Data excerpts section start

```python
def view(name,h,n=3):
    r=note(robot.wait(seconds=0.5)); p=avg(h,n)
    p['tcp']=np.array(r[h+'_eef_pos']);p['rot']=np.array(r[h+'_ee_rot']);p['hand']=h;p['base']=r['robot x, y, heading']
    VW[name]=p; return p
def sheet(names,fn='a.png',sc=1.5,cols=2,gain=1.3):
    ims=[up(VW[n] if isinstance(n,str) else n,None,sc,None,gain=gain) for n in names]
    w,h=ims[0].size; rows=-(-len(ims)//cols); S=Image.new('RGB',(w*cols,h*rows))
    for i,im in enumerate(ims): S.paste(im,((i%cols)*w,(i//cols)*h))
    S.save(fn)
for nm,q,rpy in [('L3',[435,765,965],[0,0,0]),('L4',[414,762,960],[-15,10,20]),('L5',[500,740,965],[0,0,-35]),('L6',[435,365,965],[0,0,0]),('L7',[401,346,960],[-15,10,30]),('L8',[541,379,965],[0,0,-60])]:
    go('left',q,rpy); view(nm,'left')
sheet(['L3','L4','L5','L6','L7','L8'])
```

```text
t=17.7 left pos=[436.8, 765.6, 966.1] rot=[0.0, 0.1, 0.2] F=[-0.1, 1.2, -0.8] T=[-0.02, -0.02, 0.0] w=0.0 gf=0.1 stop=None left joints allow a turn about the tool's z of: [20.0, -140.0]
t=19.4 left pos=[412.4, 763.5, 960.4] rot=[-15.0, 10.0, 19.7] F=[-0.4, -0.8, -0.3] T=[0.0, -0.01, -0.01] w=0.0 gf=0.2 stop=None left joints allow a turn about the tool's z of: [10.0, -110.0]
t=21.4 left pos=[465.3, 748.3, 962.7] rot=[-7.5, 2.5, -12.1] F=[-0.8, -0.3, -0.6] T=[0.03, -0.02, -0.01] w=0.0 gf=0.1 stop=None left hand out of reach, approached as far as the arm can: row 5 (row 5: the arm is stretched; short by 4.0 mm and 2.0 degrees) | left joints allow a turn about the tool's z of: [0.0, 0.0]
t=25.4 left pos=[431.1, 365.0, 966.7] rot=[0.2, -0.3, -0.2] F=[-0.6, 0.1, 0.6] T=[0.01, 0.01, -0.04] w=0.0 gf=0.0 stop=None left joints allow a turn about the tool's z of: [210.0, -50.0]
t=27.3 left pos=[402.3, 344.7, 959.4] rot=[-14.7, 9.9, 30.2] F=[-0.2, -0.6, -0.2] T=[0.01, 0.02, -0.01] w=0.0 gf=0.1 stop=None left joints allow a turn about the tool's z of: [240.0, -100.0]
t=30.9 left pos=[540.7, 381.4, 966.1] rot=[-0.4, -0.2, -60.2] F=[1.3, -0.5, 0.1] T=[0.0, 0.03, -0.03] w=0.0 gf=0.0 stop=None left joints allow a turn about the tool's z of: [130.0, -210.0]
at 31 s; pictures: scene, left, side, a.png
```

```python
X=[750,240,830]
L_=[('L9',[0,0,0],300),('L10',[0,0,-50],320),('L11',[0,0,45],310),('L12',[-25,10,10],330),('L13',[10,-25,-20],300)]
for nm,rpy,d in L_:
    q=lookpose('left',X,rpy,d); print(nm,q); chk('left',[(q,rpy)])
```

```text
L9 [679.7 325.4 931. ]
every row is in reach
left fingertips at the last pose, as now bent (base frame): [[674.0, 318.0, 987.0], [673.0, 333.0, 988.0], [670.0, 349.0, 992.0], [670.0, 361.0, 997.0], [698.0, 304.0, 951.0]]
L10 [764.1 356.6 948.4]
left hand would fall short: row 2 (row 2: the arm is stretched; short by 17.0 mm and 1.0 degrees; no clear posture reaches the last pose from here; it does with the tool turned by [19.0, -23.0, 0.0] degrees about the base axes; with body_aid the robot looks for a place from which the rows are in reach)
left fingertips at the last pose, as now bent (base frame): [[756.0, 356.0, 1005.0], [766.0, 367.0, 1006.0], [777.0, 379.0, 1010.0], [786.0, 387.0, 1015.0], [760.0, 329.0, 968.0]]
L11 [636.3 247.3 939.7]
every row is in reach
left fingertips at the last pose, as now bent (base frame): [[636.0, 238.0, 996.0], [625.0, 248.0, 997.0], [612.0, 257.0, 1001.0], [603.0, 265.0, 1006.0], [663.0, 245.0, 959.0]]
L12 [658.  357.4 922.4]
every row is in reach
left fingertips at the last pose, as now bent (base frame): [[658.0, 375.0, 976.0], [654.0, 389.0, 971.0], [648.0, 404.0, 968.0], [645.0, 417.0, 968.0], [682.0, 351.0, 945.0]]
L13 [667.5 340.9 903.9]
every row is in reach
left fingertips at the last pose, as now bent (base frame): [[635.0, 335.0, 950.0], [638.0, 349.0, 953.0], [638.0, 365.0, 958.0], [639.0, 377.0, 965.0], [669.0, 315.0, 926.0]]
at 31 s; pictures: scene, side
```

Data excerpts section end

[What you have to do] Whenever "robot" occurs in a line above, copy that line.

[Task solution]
    r=note(robot.wait(seconds=0.5)); p=avg(h,n)
    p['tcp']=np.array(r[h+'_eef_pos']);p['rot']=np.array(r[h+'_ee_rot']);p['hand']=h;p['base']=r['robot x, y, heading']
left hand would fall short: row 2 (row 2: the arm is stretched; short by 17.0 mm and 1.0 degrees; no clear posture reaches the last pose from here; it does with the tool turned by [19.0, -23.0, 0.0] degrees about the base axes; with body_aid the robot looks for a place from which the rows are in reach)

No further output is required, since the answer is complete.